Question about understanding quantum fields 1. How do we interpret colisions in QFT formalism?
How did we know, when developing the theory, that we are getting the fields which describe creation of particles? How does one excite the field to get a particle out of it? By smashing particles together? So, are these fields through the particles interacting with some other fields and creating other particles in some other fields? So, if we colide electron and anti-electron, they can give us something, some photons, lets say. So what happend? Did electron interact with photon field? Is it somehow coupled to it? What is then a clasical electrostatic field? Is it something that an electron creates arround itself or something that is there and the electron is coupled to it? So if charged particles attract, they do it because the are both coupled to this photon field? So in violent interactions, we can even disturb electron field and the final result can be creation of some photons? In our formalism electrons were destroyed and photons were created.

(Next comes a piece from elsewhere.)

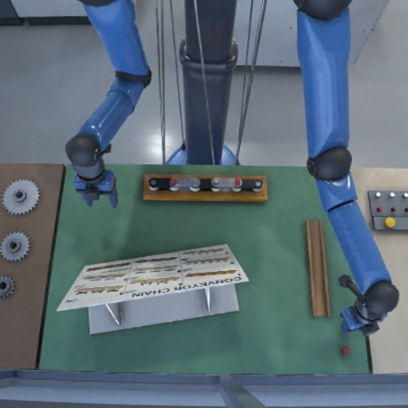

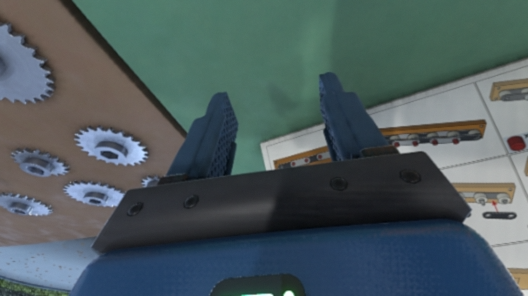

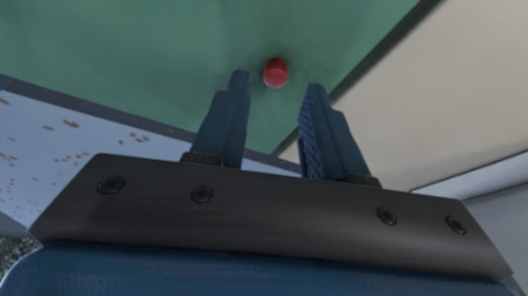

2. How does the Hilbert space look like?
So, does our Hilbert space acomodate for different kinds of particles? If so, then we can say that system went from one state to some other state and that there is some amplitude for that. How do we know that our formalism is actually giving us these amplitudes? And even if they do, is it not all a big mass of infinitely many ways of geting from one state to some other state?
Another thing...it looks like that in nature we rarely see superposition of states with some indefinite number of particles, it happens for a brief time and then, after the colision, we get some definite number id est, eigenstate of a number operator...
 A: First of all there is no real classical equivalent to spin.  Before the Dirac equation we described this using Pauli spin as a complete intrinsic property of the electron and other elementary particles.  This was thought to be a completely quantum degree of freedom (and still is).  So trying to visualize the classical nature of a spin field might not be the right thing to do.
To get a better understanding of the information being conveyed in QFT consider reviewing QM.  The QM operators correspond to classical degrees of freedom of what was assumed to be a particle system.  So the wave function describes the probability to find the particle at a given location with a given momentum and other such state variables.  This is a useful paradigm for extending the meaning of QM to QFT.  We start with a configuration space, define the maxima set of independent degrees of freedom (in the classical sense) and their momenta using Hamiltonian theory.  Then we impose the formalism of quantization on this classical system.  In the case of a classical field, any field for example, the classical degree of freedom is a shape of the field.  This can be though of as an infinite (continuously infinite) number of locations each corresponding to an amplitude at each point of space.  The particle has one and only on such variable which can take any real number.  A field has a space of functions that can take an infinite number of shapes over all of space, or some region of space if there are boundary conditions. 
The field equivalent of the position operator would be the shape or amplitude operator, A(x, t), and the corresponding momentum operator would be -ihbard/dA(x, t) where differentiation is elevated to functional derivative.  This is a completely valid formalism and in my humble opinion easier to conceptually connect classical field theory to QM with meaning.  However this is a messy and intractable way to quantize a field.  What we are usually taught is to go into momentum space and use the harmonic oscillator formalism, annihilation creation and number operators.  Now each represents the number of "coherent" states present in the field configuration.  Coherent has slightly different meanings in different fields, maybe I should say stationary.  So it is like describing the spectral density of a configuration using quantum occupation numbers.  In theory one can transform back and find the A(x, t) for a given occupation number state but this usually is of no use in practice.  Especially in particle physics (the mother of QFT) since we are always doing collider experiments and really only want an estimate of the cross section.  
ADDITION:  There is a type of field that obeys different algebra than ordinary real or complex numbers, Grassmann algebra.  One can have a classical Grassmann field and then quantize it.  I think this may be related to spin in some abstract theoretical way.  You can apply QM to anything. You just first need to define the DoF and build a Lagrangian for it.  From there everything follows (it may be a mess).  I should also say that the quantum wave function for a field would yield the probability to observe the field in a given shape.  
I hope this helps a little and expect either a lot of answers or an eventual [close] of this question.